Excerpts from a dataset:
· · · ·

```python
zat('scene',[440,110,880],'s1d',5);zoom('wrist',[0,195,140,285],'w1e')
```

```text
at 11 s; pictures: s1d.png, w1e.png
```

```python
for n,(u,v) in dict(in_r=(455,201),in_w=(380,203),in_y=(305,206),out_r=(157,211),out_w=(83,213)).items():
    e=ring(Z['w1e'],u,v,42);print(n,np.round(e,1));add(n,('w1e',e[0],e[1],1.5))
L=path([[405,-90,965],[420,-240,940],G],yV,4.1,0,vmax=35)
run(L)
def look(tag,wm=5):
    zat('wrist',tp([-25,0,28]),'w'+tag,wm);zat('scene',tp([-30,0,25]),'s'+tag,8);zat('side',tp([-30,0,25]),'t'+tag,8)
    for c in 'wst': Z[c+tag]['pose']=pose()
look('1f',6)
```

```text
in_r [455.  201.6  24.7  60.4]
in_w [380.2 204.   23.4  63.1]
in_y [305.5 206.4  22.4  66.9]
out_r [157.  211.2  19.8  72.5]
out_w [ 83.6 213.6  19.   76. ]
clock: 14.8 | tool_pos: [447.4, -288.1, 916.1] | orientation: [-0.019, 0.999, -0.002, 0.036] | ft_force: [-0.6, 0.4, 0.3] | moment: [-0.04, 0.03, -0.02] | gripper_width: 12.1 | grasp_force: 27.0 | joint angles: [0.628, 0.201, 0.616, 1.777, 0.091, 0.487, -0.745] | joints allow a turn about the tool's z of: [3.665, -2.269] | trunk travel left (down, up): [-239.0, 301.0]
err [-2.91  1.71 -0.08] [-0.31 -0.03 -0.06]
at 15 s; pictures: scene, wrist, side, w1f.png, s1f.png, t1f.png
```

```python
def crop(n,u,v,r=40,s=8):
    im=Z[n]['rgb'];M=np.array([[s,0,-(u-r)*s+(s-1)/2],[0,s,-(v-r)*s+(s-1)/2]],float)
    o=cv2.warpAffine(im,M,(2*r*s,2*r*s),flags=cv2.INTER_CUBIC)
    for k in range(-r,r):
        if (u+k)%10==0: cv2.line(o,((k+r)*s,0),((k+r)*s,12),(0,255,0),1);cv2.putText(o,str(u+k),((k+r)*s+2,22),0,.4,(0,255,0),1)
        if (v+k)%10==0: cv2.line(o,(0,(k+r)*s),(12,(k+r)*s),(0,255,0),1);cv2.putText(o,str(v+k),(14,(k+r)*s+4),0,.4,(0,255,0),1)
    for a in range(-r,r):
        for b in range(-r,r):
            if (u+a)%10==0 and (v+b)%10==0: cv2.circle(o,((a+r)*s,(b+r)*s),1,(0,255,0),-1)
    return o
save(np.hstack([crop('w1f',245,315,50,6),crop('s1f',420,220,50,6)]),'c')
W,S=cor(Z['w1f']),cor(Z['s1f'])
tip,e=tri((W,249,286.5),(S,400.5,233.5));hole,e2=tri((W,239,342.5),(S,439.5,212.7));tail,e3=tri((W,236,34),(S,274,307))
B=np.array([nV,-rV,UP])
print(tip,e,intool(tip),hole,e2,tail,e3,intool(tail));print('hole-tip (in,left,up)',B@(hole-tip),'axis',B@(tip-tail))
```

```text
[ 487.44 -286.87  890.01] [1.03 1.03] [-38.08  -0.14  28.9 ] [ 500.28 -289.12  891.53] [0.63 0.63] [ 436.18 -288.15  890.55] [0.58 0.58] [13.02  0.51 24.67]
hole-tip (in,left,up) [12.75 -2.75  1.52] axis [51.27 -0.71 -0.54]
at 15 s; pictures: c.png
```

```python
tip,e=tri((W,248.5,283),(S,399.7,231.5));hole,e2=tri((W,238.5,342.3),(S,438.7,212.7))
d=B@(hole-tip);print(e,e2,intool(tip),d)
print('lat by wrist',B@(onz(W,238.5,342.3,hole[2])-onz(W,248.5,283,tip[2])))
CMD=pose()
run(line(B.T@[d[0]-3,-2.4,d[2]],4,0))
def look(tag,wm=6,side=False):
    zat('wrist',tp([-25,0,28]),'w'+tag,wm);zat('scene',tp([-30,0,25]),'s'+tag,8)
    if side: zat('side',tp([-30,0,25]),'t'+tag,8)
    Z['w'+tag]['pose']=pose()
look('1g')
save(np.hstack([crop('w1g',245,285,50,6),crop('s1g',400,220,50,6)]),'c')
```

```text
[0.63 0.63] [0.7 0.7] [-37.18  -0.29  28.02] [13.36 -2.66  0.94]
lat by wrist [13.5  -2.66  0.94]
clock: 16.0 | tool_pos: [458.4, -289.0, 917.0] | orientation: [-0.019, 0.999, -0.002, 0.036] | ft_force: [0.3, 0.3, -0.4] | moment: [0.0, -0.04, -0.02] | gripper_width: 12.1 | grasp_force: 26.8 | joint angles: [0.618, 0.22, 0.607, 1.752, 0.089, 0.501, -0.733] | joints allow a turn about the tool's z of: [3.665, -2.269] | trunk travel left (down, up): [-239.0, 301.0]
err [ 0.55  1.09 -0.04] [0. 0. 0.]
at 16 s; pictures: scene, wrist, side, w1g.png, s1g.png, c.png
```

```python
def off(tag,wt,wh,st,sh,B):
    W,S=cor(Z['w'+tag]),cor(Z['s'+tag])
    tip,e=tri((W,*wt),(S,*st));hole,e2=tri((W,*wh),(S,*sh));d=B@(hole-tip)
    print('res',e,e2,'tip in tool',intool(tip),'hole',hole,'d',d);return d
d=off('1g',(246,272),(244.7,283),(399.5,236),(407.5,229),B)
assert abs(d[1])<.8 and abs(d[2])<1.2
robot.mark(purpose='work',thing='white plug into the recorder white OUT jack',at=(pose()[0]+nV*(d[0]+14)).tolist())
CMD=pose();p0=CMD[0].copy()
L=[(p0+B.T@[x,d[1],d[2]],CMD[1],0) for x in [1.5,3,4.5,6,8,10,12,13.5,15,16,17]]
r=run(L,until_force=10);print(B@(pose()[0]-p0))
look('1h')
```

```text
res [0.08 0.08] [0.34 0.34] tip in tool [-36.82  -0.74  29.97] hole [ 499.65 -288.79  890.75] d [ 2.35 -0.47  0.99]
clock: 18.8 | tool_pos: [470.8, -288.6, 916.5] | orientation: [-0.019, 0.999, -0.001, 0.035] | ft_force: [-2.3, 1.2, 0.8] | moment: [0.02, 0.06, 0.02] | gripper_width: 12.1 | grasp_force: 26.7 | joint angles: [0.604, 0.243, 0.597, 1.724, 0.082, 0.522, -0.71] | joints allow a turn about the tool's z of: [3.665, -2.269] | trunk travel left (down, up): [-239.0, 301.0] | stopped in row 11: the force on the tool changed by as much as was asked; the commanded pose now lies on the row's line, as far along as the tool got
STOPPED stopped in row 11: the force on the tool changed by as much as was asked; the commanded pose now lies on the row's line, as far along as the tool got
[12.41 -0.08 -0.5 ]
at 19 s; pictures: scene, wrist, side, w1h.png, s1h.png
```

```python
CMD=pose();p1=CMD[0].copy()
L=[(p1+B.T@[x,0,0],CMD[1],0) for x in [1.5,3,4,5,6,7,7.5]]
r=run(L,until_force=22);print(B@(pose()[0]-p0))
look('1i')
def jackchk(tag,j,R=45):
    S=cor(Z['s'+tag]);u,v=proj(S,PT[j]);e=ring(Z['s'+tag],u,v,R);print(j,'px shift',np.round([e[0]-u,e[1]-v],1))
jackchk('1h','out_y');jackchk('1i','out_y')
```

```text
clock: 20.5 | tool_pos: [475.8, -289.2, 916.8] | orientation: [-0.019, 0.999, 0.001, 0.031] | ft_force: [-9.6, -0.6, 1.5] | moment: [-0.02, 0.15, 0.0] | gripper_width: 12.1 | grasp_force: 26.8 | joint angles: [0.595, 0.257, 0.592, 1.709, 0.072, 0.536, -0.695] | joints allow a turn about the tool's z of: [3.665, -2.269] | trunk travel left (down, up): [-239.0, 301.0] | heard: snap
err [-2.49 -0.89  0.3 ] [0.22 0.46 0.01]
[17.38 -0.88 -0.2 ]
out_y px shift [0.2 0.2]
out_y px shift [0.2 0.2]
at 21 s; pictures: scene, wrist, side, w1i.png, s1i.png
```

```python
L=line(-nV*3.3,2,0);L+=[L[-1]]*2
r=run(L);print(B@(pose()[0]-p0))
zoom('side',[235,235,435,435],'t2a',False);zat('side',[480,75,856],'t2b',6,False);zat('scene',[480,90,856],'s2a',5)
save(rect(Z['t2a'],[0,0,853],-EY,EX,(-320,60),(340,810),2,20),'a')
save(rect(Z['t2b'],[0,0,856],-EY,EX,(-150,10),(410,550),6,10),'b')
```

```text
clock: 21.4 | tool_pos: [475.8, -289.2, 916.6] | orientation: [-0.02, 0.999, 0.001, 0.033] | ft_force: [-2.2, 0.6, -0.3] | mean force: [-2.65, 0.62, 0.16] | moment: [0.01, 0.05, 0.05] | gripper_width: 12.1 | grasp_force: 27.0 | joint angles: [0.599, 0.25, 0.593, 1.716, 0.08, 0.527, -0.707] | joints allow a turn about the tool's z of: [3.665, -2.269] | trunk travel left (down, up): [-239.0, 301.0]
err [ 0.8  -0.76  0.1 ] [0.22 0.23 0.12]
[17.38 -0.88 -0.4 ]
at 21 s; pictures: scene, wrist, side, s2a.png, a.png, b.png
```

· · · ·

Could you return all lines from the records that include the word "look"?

def look(tag,wm=5):
look('1f',6)
def look(tag,wm=6,side=False):
look('1g')
look('1h')
look('1i')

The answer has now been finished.